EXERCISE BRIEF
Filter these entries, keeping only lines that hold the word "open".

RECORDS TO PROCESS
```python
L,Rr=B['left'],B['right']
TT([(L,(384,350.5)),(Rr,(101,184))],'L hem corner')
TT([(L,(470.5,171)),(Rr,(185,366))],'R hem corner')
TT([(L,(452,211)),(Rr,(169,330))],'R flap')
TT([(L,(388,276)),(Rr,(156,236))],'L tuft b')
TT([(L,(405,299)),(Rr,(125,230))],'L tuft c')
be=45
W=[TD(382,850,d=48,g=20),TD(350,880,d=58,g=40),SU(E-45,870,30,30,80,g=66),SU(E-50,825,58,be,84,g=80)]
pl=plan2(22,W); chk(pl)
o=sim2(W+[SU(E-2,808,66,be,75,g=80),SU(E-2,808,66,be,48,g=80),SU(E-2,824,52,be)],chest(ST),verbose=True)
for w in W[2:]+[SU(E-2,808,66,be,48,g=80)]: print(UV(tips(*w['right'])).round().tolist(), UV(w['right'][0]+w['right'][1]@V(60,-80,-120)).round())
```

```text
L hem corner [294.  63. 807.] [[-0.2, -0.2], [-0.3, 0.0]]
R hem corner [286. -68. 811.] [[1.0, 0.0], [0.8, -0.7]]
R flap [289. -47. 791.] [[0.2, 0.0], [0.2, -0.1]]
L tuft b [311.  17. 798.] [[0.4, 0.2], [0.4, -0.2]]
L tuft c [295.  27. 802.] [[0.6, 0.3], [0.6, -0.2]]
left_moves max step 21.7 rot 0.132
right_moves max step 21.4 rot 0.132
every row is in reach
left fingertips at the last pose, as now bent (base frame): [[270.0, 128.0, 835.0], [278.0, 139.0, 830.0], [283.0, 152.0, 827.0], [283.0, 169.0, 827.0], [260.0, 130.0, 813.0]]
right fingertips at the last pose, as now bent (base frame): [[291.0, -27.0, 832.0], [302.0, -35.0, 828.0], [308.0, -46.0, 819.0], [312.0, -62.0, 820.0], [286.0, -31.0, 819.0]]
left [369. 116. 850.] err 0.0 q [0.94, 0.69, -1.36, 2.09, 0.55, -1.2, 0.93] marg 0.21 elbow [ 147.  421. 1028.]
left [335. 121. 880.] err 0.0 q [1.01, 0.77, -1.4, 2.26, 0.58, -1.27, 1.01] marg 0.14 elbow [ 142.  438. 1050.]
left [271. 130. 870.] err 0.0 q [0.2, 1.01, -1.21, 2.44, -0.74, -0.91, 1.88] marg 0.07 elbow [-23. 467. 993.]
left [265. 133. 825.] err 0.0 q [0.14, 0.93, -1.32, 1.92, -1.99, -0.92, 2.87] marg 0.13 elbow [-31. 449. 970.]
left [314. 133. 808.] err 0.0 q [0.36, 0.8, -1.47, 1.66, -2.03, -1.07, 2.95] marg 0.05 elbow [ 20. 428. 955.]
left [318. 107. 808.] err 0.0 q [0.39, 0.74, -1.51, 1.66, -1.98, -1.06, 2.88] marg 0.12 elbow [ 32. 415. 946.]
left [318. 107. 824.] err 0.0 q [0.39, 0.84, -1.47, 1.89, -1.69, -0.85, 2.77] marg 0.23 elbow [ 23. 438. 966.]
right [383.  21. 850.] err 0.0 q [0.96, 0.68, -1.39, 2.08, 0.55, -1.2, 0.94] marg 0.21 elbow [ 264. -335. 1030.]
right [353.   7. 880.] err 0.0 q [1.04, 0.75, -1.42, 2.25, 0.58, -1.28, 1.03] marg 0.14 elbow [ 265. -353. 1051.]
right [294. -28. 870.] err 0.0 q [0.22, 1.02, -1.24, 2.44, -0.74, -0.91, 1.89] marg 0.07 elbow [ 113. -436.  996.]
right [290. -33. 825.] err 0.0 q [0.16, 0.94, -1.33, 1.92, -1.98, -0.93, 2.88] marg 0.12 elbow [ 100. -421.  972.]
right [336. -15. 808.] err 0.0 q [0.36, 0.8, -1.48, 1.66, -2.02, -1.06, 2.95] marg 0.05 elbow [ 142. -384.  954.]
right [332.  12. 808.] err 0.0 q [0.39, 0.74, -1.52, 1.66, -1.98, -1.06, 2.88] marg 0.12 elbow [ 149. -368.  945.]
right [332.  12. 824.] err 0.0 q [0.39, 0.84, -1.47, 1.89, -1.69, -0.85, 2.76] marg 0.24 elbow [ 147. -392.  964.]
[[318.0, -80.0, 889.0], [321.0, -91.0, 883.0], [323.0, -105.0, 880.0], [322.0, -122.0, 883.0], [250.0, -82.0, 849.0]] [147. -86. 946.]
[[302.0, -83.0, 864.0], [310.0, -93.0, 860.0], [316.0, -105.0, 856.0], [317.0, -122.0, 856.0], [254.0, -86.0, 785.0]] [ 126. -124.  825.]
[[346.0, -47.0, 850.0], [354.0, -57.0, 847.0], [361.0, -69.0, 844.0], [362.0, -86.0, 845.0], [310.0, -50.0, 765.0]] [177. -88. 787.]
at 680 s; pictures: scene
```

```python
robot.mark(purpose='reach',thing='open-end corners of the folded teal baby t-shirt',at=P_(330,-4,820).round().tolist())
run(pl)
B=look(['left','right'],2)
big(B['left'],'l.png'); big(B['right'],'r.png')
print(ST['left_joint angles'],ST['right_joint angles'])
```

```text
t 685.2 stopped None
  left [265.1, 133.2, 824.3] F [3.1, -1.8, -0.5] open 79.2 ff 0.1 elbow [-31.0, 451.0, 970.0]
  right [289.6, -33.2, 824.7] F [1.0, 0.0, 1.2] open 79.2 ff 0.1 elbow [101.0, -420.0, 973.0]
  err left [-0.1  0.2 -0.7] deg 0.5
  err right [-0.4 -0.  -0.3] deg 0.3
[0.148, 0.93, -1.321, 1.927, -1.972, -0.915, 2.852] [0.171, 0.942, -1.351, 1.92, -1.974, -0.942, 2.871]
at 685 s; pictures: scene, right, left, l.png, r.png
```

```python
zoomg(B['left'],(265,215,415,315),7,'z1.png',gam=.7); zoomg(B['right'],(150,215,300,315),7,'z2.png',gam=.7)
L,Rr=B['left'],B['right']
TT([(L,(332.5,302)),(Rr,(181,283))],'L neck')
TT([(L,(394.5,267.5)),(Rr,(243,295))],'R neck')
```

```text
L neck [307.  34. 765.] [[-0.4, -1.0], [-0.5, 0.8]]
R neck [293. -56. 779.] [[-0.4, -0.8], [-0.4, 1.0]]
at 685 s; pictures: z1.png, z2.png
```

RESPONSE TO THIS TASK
robot.mark(purpose='reach',thing='open-end corners of the folded teal baby t-shirt',at=P_(330,-4,820).round().tolist())
  left [265.1, 133.2, 824.3] F [3.1, -1.8, -0.5] open 79.2 ff 0.1 elbow [-31.0, 451.0, 970.0]
  right [289.6, -33.2, 824.7] F [1.0, 0.0, 1.2] open 79.2 ff 0.1 elbow [101.0, -420.0, 973.0]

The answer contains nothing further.